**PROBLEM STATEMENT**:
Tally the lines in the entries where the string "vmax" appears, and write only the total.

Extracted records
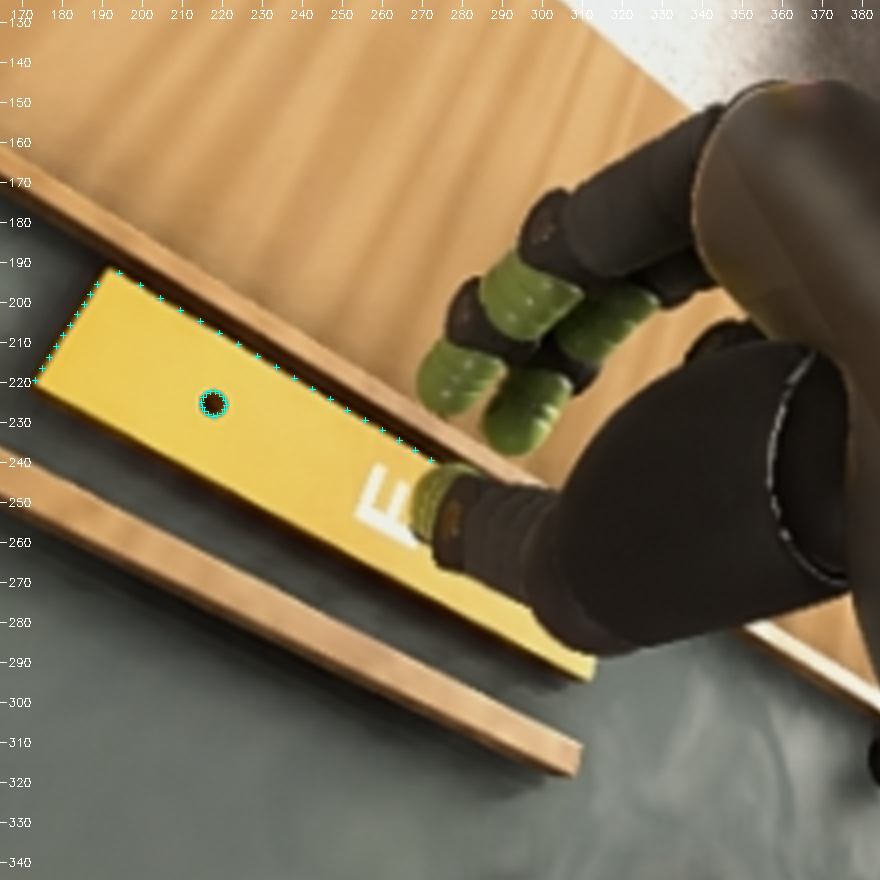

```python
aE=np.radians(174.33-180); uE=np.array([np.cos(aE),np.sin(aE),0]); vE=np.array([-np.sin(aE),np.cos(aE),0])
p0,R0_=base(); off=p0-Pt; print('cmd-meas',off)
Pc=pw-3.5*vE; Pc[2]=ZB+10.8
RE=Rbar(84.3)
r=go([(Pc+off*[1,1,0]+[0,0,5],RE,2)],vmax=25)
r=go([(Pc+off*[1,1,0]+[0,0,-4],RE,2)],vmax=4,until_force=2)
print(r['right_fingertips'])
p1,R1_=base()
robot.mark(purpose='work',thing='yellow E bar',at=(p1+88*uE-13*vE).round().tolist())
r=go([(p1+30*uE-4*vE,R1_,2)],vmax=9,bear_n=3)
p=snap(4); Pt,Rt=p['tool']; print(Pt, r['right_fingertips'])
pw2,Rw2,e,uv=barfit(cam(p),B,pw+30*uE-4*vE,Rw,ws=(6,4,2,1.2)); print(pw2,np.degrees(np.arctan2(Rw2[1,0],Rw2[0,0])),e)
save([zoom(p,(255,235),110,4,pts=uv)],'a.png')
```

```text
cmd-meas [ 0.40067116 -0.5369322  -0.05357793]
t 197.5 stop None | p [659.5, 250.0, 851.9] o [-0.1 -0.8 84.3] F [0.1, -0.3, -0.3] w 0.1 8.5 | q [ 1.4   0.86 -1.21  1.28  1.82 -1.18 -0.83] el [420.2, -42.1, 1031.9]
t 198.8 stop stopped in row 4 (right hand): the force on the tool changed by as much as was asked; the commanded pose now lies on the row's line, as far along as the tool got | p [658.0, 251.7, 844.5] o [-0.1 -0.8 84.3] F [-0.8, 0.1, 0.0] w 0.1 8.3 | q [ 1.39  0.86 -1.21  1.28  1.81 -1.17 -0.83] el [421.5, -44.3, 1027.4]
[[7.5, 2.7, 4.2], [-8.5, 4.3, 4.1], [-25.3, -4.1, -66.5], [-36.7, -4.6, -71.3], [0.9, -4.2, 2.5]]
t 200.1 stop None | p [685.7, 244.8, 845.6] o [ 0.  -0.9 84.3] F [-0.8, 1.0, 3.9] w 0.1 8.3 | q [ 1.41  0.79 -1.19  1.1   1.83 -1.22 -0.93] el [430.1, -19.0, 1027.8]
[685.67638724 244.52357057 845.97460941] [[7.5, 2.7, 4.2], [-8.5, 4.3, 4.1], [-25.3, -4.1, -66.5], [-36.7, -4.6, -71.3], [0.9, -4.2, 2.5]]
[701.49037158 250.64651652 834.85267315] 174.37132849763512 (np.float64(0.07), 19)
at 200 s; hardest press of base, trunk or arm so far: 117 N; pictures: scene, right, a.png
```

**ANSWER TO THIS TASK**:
3